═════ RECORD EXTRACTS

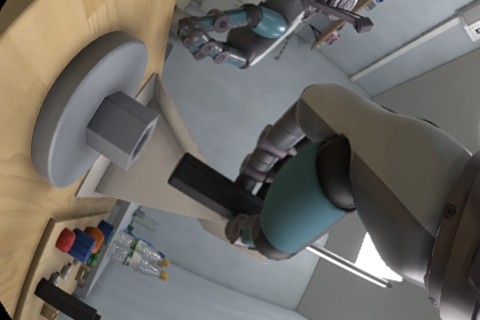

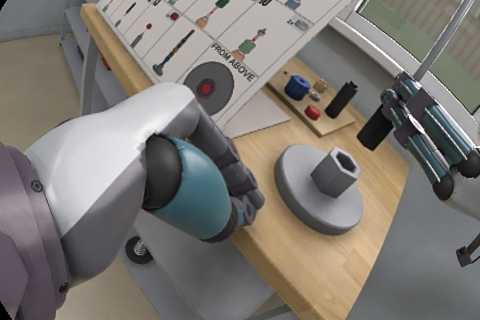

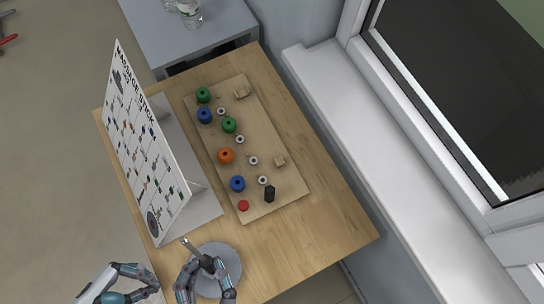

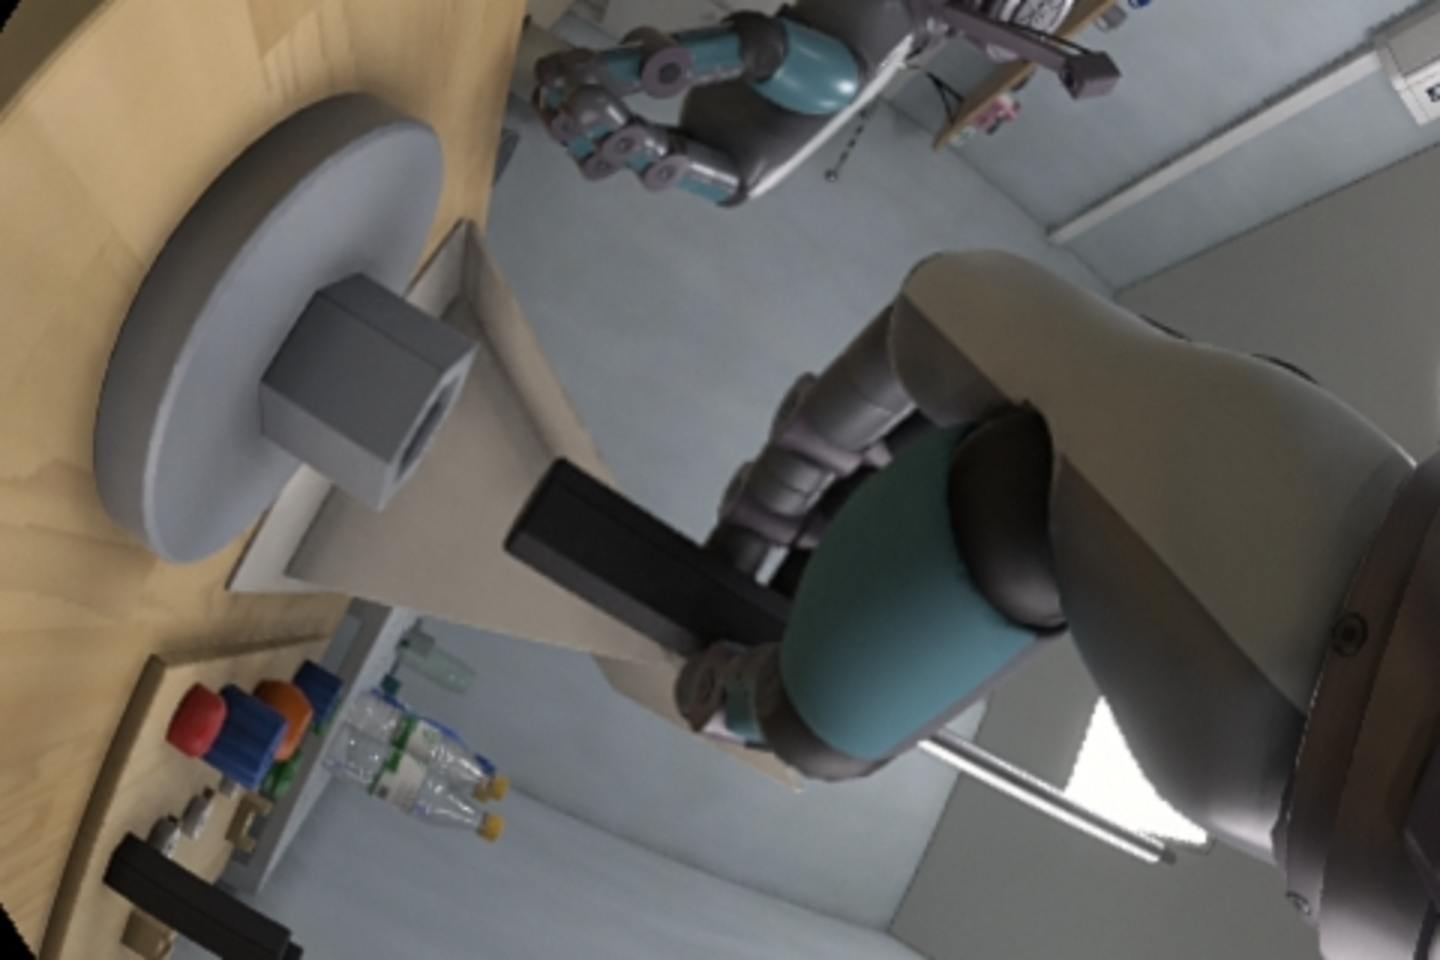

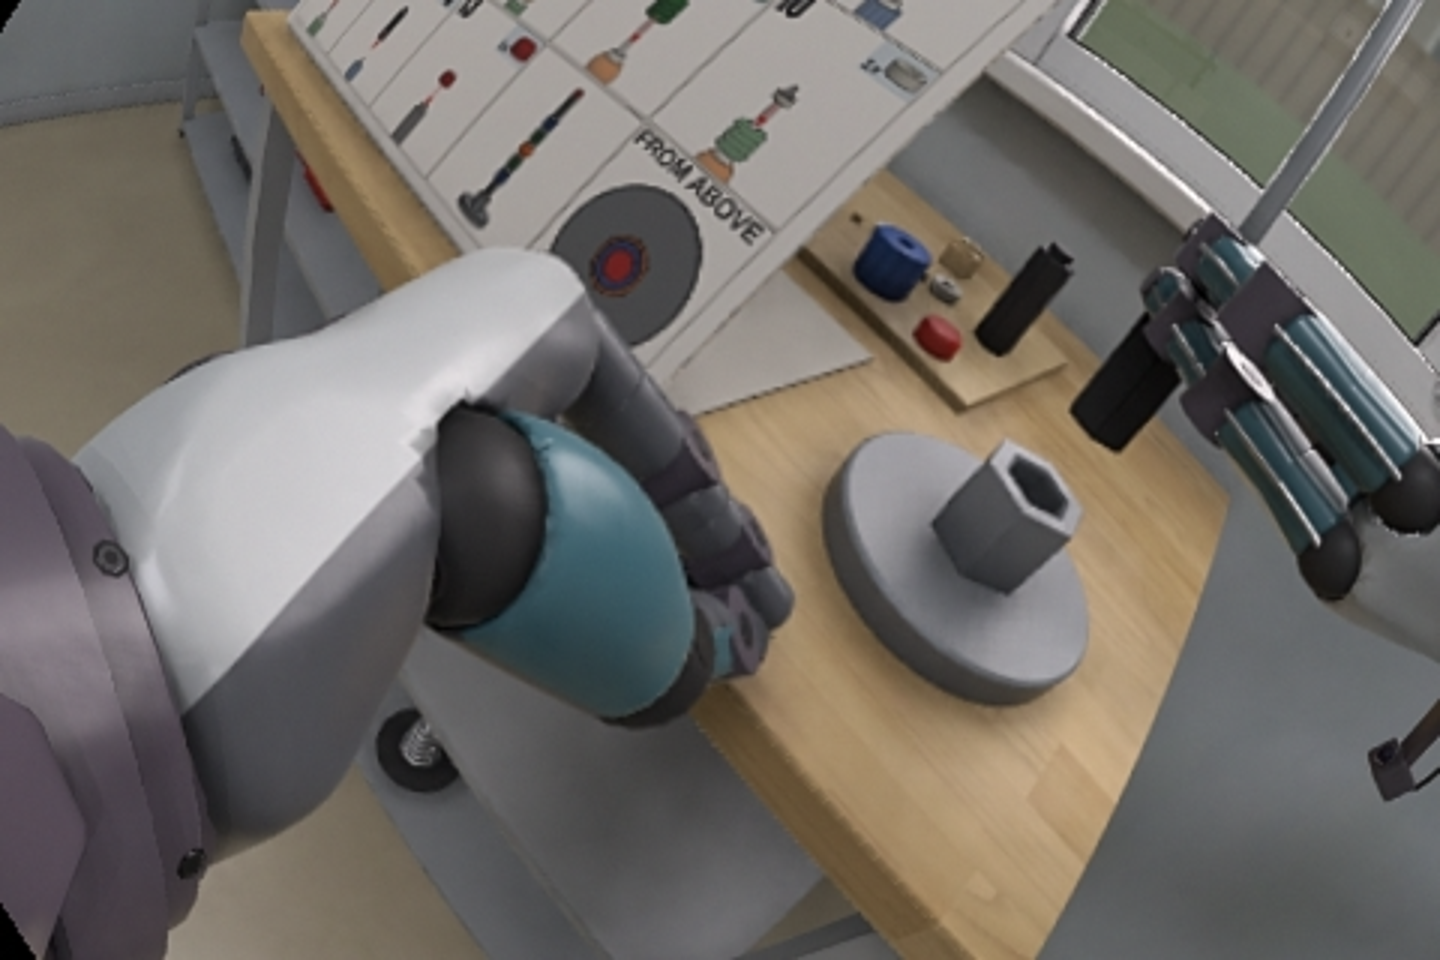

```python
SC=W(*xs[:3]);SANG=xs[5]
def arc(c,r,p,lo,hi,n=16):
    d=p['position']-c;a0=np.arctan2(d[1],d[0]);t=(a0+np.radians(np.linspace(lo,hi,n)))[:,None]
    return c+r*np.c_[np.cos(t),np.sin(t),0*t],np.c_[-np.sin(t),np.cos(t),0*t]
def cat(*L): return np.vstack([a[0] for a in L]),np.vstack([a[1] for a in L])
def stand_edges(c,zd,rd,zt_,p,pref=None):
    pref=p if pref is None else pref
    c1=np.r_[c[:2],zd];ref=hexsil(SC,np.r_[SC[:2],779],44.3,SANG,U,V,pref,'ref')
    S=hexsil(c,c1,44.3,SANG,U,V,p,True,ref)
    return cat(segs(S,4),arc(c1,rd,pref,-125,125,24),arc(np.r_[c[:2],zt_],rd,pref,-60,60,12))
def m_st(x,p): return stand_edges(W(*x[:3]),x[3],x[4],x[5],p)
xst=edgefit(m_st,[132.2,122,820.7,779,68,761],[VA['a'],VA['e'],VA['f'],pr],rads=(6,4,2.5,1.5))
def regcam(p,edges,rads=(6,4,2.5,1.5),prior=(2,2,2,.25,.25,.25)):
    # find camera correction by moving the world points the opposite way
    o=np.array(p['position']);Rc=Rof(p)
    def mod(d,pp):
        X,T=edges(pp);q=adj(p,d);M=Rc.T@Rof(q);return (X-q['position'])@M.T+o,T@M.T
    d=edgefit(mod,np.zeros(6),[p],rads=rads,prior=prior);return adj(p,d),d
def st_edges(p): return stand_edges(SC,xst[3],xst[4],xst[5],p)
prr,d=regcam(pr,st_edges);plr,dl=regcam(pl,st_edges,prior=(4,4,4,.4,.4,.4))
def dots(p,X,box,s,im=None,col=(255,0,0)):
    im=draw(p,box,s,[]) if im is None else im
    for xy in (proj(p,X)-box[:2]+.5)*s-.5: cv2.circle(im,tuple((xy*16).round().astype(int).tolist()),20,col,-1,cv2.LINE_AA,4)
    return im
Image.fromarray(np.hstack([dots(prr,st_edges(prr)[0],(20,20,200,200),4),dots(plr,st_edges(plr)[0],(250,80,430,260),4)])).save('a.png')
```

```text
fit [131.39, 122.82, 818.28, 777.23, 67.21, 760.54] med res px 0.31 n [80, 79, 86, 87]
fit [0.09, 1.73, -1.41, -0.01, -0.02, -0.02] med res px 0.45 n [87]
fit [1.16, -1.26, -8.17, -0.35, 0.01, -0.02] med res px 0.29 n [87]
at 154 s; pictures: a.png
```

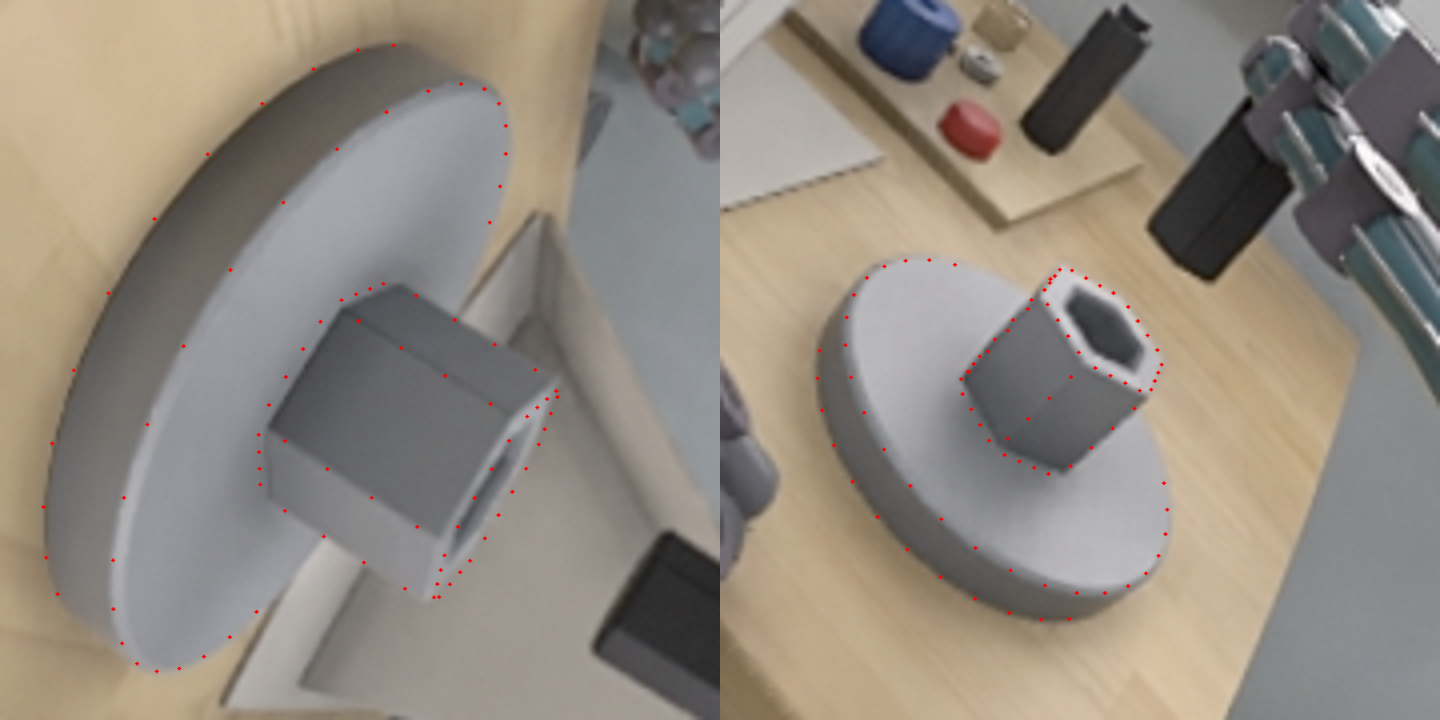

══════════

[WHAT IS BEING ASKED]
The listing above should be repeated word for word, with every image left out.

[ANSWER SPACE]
```python
SC=W(*xs[:3]);SANG=xs[5]
def arc(c,r,p,lo,hi,n=16):
    d=p['position']-c;a0=np.arctan2(d[1],d[0]);t=(a0+np.radians(np.linspace(lo,hi,n)))[:,None]
    return c+r*np.c_[np.cos(t),np.sin(t),0*t],np.c_[-np.sin(t),np.cos(t),0*t]
def cat(*L): return np.vstack([a[0] for a in L]),np.vstack([a[1] for a in L])
def stand_edges(c,zd,rd,zt_,p,pref=None):
    pref=p if pref is None else pref
    c1=np.r_[c[:2],zd];ref=hexsil(SC,np.r_[SC[:2],779],44.3,SANG,U,V,pref,'ref')
    S=hexsil(c,c1,44.3,SANG,U,V,p,True,ref)
    return cat(segs(S,4),arc(c1,rd,pref,-125,125,24),arc(np.r_[c[:2],zt_],rd,pref,-60,60,12))
def m_st(x,p): return stand_edges(W(*x[:3]),x[3],x[4],x[5],p)
xst=edgefit(m_st,[132.2,122,820.7,779,68,761],[VA['a'],VA['e'],VA['f'],pr],rads=(6,4,2.5,1.5))
def regcam(p,edges,rads=(6,4,2.5,1.5),prior=(2,2,2,.25,.25,.25)):
    # find camera correction by moving the world points the opposite way
    o=np.array(p['position']);Rc=Rof(p)
    def mod(d,pp):
        X,T=edges(pp);q=adj(p,d);M=Rc.T@Rof(q);return (X-q['position'])@M.T+o,T@M.T
    d=edgefit(mod,np.zeros(6),[p],rads=rads,prior=prior);return adj(p,d),d
def st_edges(p): return stand_edges(SC,xst[3],xst[4],xst[5],p)
prr,d=regcam(pr,st_edges);plr,dl=regcam(pl,st_edges,prior=(4,4,4,.4,.4,.4))
def dots(p,X,box,s,im=None,col=(255,0,0)):
    im=draw(p,box,s,[]) if im is None else im
    for xy in (proj(p,X)-box[:2]+.5)*s-.5: cv2.circle(im,tuple((xy*16).round().astype(int).tolist()),20,col,-1,cv2.LINE_AA,4)
    return im
Image.fromarray(np.hstack([dots(prr,st_edges(prr)[0],(20,20,200,200),4),dots(plr,st_edges(plr)[0],(250,80,430,260),4)])).save('a.png')
```

```text
fit [131.39, 122.82, 818.28, 777.23, 67.21, 760.54] med res px 0.31 n [80, 79, 86, 87]
fit [0.09, 1.73, -1.41, -0.01, -0.02, -0.02] med res px 0.45 n [87]
fit [1.16, -1.26, -8.17, -0.35, 0.01, -0.02] med res px 0.29 n [87]
at 154 s; pictures: a.png
```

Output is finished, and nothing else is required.